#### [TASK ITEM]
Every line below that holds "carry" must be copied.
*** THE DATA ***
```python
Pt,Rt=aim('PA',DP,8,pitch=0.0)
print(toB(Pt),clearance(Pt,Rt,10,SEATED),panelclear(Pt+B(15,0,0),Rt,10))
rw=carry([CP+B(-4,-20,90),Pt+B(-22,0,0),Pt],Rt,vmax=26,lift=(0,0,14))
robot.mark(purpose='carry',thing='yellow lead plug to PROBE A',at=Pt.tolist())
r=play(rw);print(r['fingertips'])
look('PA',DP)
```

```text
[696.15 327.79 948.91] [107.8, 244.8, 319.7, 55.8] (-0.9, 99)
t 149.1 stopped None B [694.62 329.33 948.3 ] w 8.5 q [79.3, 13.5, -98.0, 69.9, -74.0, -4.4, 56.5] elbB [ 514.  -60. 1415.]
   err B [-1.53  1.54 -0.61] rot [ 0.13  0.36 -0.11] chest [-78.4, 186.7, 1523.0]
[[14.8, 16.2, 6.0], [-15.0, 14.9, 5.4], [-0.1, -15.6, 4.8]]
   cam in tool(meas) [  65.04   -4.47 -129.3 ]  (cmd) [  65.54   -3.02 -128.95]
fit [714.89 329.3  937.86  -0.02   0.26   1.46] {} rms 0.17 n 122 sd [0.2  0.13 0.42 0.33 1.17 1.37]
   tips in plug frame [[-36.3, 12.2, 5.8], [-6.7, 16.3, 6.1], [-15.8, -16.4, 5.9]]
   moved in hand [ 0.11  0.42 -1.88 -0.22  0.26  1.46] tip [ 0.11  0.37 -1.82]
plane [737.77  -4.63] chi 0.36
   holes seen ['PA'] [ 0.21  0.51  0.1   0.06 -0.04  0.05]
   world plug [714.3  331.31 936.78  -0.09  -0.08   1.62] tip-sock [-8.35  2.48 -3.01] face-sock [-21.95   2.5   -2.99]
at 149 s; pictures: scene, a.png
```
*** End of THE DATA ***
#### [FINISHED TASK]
rw=carry([CP+B(-4,-20,90),Pt+B(-22,0,0),Pt],Rt,vmax=26,lift=(0,0,14))
robot.mark(purpose='carry',thing='yellow lead plug to PROBE A',at=Pt.tolist())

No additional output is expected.